The COVID-19 pandemic is causing an uptick in dealer terminations, which can trigger unexpected and costly equipment repurchase obligations. It is important that manufacturers and suppliers keep aware of applicable equipment repurchase requirements.
An unexpected notice of termination from a struggling dealer — even where the split is amicable — can put a manufacturer or supplier on the hook for millions of dollars. Part of a series, this article focuses on the issue of equipment repurchase after termination.
If your company manufactures products and sells them to a network of authorized third-party retail dealers, most states regulate your relationship with those dealers. These regulations often apply to dealers of motor vehicles, construction equipment, utility equipment, agricultural equipment, powersports equipment and outdoor power equipment. All 50 states have dealer laws for at least one of these regulated industries, and all 50 states have equipment repurchase obligations in at least one dealer law. These regulations can apply to your business, no matter what your dealer contract says, because state dealer regulations typically contain anti-waiver provisions.
Each state groups dealer laws in a different fashion. California groups all non-motor vehicle industries together into a single dealer law applicable to “equipment,” defined broadly to include machinery used in lawn, garden, landscaping, agricultural, forestry, industrial, construction, maintenance, mining or utility activities. In contrast, Florida groups agricultural equipment into one dealer law, outdoor power and forestry equipment into another dealer law, but does not have a dealer law for the heavy construction equipment industry.

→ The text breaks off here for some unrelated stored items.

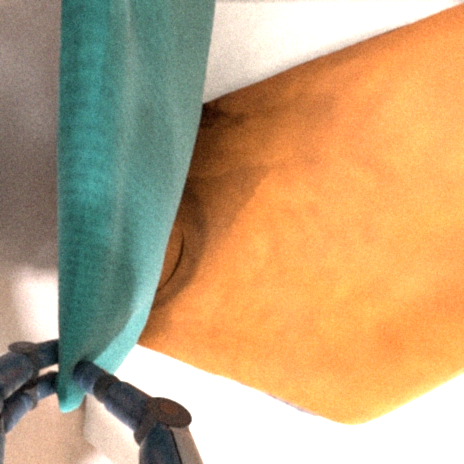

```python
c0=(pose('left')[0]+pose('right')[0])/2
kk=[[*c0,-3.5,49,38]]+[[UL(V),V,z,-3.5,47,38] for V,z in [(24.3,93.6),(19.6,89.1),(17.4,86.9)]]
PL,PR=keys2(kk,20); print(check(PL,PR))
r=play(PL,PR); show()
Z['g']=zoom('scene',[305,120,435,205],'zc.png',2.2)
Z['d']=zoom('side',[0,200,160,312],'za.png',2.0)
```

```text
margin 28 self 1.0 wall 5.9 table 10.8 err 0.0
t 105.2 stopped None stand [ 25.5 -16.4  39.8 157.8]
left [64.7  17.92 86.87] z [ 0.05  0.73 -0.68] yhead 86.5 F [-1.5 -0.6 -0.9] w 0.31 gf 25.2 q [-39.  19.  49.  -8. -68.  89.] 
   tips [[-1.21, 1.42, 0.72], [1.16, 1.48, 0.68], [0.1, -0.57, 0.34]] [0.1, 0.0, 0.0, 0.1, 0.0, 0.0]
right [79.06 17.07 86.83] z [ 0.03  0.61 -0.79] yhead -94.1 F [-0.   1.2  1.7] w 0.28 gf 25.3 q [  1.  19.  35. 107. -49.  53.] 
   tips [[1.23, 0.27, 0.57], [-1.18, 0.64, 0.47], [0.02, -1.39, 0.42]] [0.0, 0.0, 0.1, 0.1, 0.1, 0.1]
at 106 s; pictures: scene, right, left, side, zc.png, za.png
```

Some states have broadly applicable dealer laws that are not industry specific, the most well-known being the Wisconsin Fair Dealership Law (WFDL). The WFDL applies to a whole host “dealerships” — in 2017 the Wisconsin Supreme Court concluded it applied to the relationship between the city of Madison and the golf pros that were contracted to manage and operate the municipal golf courses.
The type of relationship most dealer laws are intended to regulate involves a dealer that purchases products from a manufacturer or supplier, which the dealer resells to the consuming public. Manufacturers and suppliers often impose on dealerships an obligation to maintain a minimum level of whole goods stock, or parts stock for repairs, which presents a major expense to dealers. Dealers responded through state legislatures, enacting dealer laws mandating manufacturers and suppliers repurchase new and unsold equipment in a dealer’s inventory at the time of termination.
Because of the policy purpose behind equipment repurchase obligations, most dealer laws mandate repurchase no matter who terminates, and no matter the reason for termination. Both Florida and California’s dealer laws, for example, mandate repurchase no matter the terminating party. The WFDL, however, only imposes the obligation on manufacturers and suppliers if they are the terminating party. Some dealer laws waive equipment repurchase obligations if a supplier has “good cause” or “just cause” to terminate the dealer.
As for the repurchase obligation, it can be varied and comprehensive. It may cover whole goods, attachments or accessories, and even repair parts. Some states require the repurchase of “new” or “undamaged” products at 100% of the dealer’s cost, including any shipping and setup costs.
Others further mandate repurchase of “demonstrator” or other products at depreciated rates. In addition to resalable products, the repurchase obligations can extend to special repair tools and equipment, special computer equipment and even signage utilizing a manufacturer’s trademark. States may add on an additional “fee” (e.g., 5%) that a supplier must pay dealers for the handling and packing of repair parts or accessories. Many states mandate return freight reimbursement, often imposing 50-50 cost sharing.
Setting aside the myriad ways in which the dealer laws are drafted, there are two major practical considerations a business must face. First, equipment obligations can be expensive and often there is no workaround. These are state law mandates that cannot be waived or contracted-around. You may have a dealer in California with a $3 million floor plan that closes its doors, and no matter how amicable the termination you will still have to cut a large check to that dealer for equipment repurchase. This is the cost of doing business utilizing a dealership model — one that is easily forgotten, but it rears its head in an economic downturn.
The second practical issue facing manufacturers and suppliers is that these equipment repurchase obligations alone can become the source of costly litigation. These dealer laws often flip burdens to apply to a manufacturer or supplier, and many include fee-shifting provisions or other penalties so that, if you lose a dispute over equipment repurchase, you may have to pay the dealer’s attorneys’ fees and also pay 110% of the dealer’s equipment cost.
This incentivizes dealer litigation, which can become a quagmire — a dispute over whether equipment is “undamaged” is a question of fact, not law, and therefore cannot be resolved through early dispositive motions practice. That kind of dispute will only be resolved at a trial with several fact witnesses. Due to the cost of drawn out litigation and the added risk of fee-shifting, many dealers can become quite aggressive in their repurchase demands.
Whether you are thinking of terminating an underperforming dealer, or hear rumors one of your own dealers is struggling, it is important that you research applicable equipment repurchase obligations early on. Arming yourself with this information will allow you to make more informed decisions as you navigate your company through the pandemic.